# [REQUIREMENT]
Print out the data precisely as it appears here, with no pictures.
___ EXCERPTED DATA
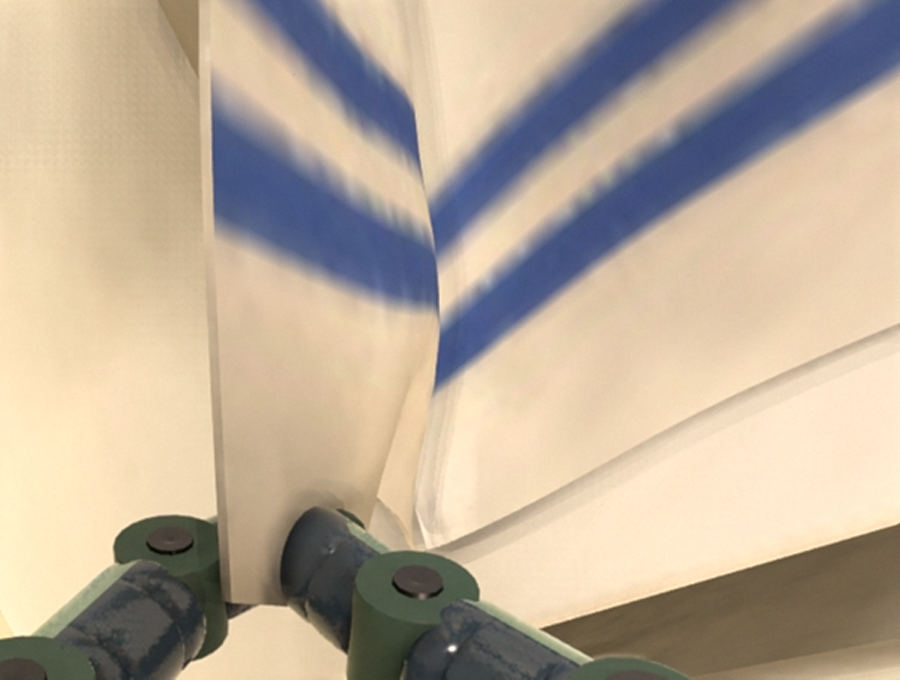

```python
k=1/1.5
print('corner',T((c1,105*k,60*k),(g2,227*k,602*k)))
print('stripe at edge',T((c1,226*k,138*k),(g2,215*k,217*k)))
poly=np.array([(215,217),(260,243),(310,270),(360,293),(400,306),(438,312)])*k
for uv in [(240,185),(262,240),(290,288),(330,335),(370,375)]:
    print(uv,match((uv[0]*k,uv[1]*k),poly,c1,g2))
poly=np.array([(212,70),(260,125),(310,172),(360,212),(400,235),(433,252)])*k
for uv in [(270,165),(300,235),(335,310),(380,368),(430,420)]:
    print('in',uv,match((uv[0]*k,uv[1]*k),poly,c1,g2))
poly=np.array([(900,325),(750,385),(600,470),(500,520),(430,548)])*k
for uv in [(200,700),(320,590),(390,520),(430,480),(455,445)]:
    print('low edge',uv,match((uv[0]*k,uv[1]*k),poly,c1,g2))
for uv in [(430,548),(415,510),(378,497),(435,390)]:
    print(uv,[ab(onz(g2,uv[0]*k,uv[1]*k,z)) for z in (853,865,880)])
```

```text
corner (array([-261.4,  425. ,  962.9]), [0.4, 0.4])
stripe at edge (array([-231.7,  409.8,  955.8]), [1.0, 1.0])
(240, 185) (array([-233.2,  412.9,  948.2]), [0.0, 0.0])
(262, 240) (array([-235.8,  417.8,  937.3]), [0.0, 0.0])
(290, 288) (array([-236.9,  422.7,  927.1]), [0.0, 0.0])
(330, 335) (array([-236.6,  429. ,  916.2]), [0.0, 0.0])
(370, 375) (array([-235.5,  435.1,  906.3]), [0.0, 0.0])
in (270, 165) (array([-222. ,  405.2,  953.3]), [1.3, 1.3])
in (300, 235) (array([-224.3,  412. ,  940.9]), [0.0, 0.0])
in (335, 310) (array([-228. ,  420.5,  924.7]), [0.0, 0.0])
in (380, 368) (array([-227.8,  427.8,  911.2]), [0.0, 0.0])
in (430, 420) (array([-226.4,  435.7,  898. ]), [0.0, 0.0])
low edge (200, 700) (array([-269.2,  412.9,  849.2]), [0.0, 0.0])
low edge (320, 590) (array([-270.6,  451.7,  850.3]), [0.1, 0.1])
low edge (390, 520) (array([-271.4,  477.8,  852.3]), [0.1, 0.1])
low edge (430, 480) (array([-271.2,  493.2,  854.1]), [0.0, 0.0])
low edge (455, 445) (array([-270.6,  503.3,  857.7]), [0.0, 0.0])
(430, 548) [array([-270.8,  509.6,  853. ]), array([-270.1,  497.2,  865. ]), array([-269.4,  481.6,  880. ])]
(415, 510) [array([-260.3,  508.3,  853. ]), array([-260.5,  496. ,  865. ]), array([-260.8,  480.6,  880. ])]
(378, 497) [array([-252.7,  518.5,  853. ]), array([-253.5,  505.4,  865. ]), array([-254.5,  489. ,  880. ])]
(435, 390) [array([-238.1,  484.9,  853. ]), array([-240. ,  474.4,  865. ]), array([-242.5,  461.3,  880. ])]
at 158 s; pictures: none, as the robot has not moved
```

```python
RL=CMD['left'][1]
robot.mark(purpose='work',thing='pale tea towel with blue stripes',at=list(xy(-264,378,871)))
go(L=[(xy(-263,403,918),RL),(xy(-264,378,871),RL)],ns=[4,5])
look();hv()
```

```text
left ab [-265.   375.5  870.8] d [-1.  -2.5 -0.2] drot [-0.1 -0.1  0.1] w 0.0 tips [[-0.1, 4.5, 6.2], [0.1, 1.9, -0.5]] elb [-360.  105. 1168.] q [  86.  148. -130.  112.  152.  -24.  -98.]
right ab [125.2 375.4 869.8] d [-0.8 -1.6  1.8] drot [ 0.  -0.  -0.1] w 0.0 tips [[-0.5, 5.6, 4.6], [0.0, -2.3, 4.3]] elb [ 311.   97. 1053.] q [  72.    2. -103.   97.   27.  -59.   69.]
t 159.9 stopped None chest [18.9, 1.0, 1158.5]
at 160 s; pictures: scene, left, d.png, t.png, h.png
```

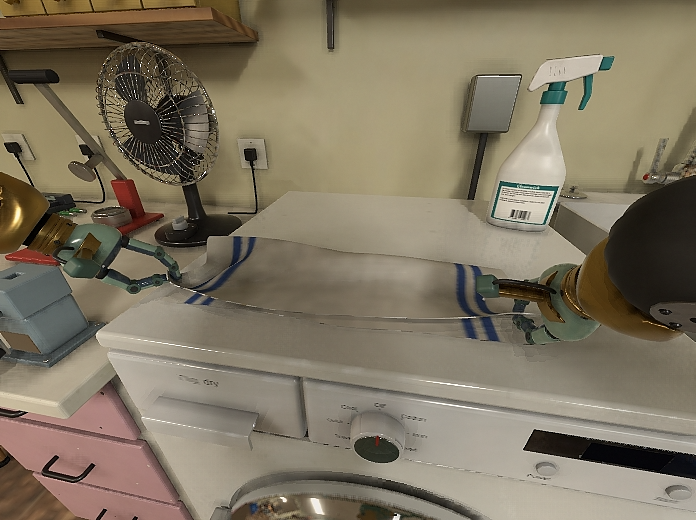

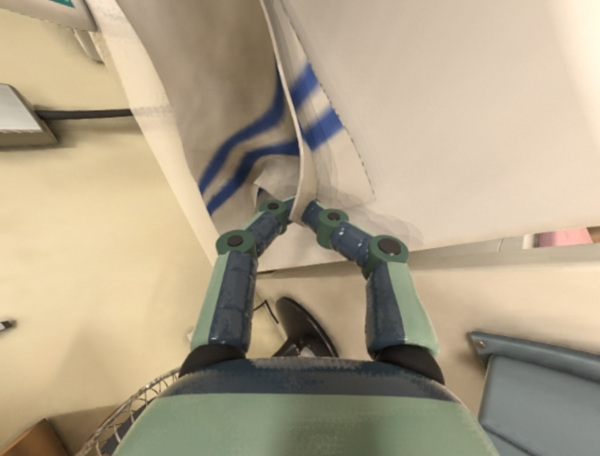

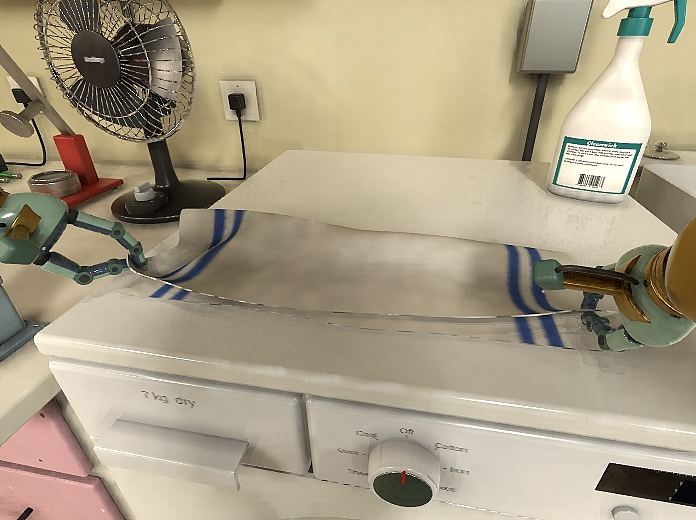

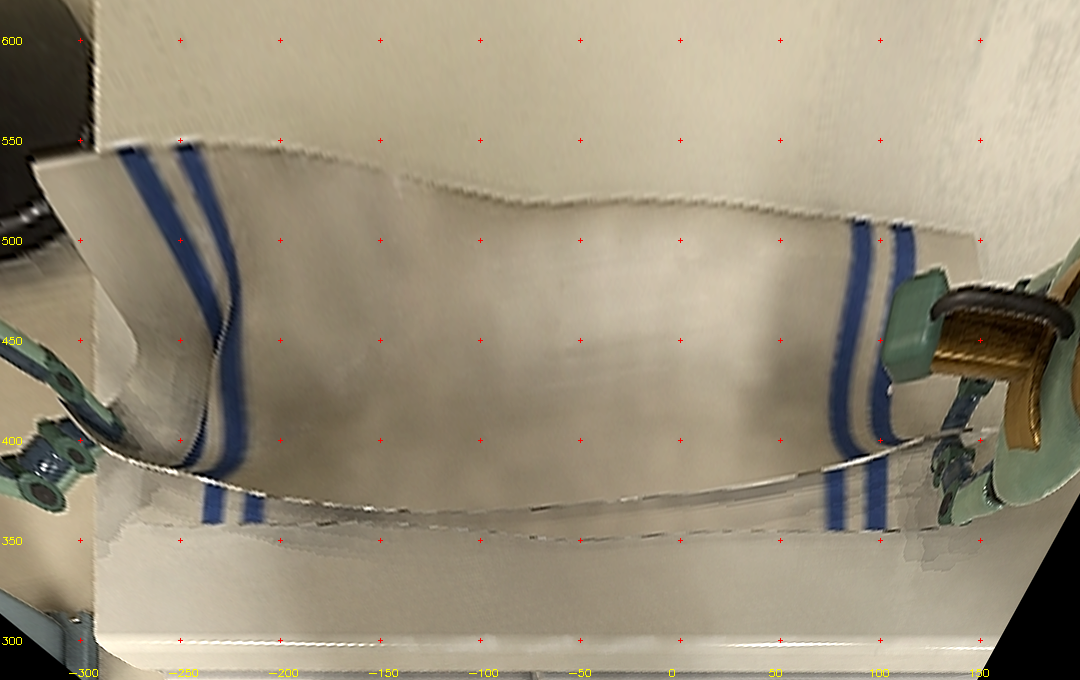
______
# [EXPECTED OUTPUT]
```python
k=1/1.5
print('corner',T((c1,105*k,60*k),(g2,227*k,602*k)))
print('stripe at edge',T((c1,226*k,138*k),(g2,215*k,217*k)))
poly=np.array([(215,217),(260,243),(310,270),(360,293),(400,306),(438,312)])*k
for uv in [(240,185),(262,240),(290,288),(330,335),(370,375)]:
    print(uv,match((uv[0]*k,uv[1]*k),poly,c1,g2))
poly=np.array([(212,70),(260,125),(310,172),(360,212),(400,235),(433,252)])*k
for uv in [(270,165),(300,235),(335,310),(380,368),(430,420)]:
    print('in',uv,match((uv[0]*k,uv[1]*k),poly,c1,g2))
poly=np.array([(900,325),(750,385),(600,470),(500,520),(430,548)])*k
for uv in [(200,700),(320,590),(390,520),(430,480),(455,445)]:
    print('low edge',uv,match((uv[0]*k,uv[1]*k),poly,c1,g2))
for uv in [(430,548),(415,510),(378,497),(435,390)]:
    print(uv,[ab(onz(g2,uv[0]*k,uv[1]*k,z)) for z in (853,865,880)])
```

```text
corner (array([-261.4,  425. ,  962.9]), [0.4, 0.4])
stripe at edge (array([-231.7,  409.8,  955.8]), [1.0, 1.0])
(240, 185) (array([-233.2,  412.9,  948.2]), [0.0, 0.0])
(262, 240) (array([-235.8,  417.8,  937.3]), [0.0, 0.0])
(290, 288) (array([-236.9,  422.7,  927.1]), [0.0, 0.0])
(330, 335) (array([-236.6,  429. ,  916.2]), [0.0, 0.0])
(370, 375) (array([-235.5,  435.1,  906.3]), [0.0, 0.0])
in (270, 165) (array([-222. ,  405.2,  953.3]), [1.3, 1.3])
in (300, 235) (array([-224.3,  412. ,  940.9]), [0.0, 0.0])
in (335, 310) (array([-228. ,  420.5,  924.7]), [0.0, 0.0])
in (380, 368) (array([-227.8,  427.8,  911.2]), [0.0, 0.0])
in (430, 420) (array([-226.4,  435.7,  898. ]), [0.0, 0.0])
low edge (200, 700) (array([-269.2,  412.9,  849.2]), [0.0, 0.0])
low edge (320, 590) (array([-270.6,  451.7,  850.3]), [0.1, 0.1])
low edge (390, 520) (array([-271.4,  477.8,  852.3]), [0.1, 0.1])
low edge (430, 480) (array([-271.2,  493.2,  854.1]), [0.0, 0.0])
low edge (455, 445) (array([-270.6,  503.3,  857.7]), [0.0, 0.0])
(430, 548) [array([-270.8,  509.6,  853. ]), array([-270.1,  497.2,  865. ]), array([-269.4,  481.6,  880. ])]
(415, 510) [array([-260.3,  508.3,  853. ]), array([-260.5,  496. ,  865. ]), array([-260.8,  480.6,  880. ])]
(378, 497) [array([-252.7,  518.5,  853. ]), array([-253.5,  505.4,  865. ]), array([-254.5,  489. ,  880. ])]
(435, 390) [array([-238.1,  484.9,  853. ]), array([-240. ,  474.4,  865. ]), array([-242.5,  461.3,  880. ])]
at 158 s; pictures: none, as the robot has not moved
```

```python
RL=CMD['left'][1]
robot.mark(purpose='work',thing='pale tea towel with blue stripes',at=list(xy(-264,378,871)))
go(L=[(xy(-263,403,918),RL),(xy(-264,378,871),RL)],ns=[4,5])
look();hv()
```

```text
left ab [-265.   375.5  870.8] d [-1.  -2.5 -0.2] drot [-0.1 -0.1  0.1] w 0.0 tips [[-0.1, 4.5, 6.2], [0.1, 1.9, -0.5]] elb [-360.  105. 1168.] q [  86.  148. -130.  112.  152.  -24.  -98.]
right ab [125.2 375.4 869.8] d [-0.8 -1.6  1.8] drot [ 0.  -0.  -0.1] w 0.0 tips [[-0.5, 5.6, 4.6], [0.0, -2.3, 4.3]] elb [ 311.   97. 1053.] q [  72.    2. -103.   97.   27.  -59.   69.]
t 159.9 stopped None chest [18.9, 1.0, 1158.5]
at 160 s; pictures: scene, left, d.png, t.png, h.png
```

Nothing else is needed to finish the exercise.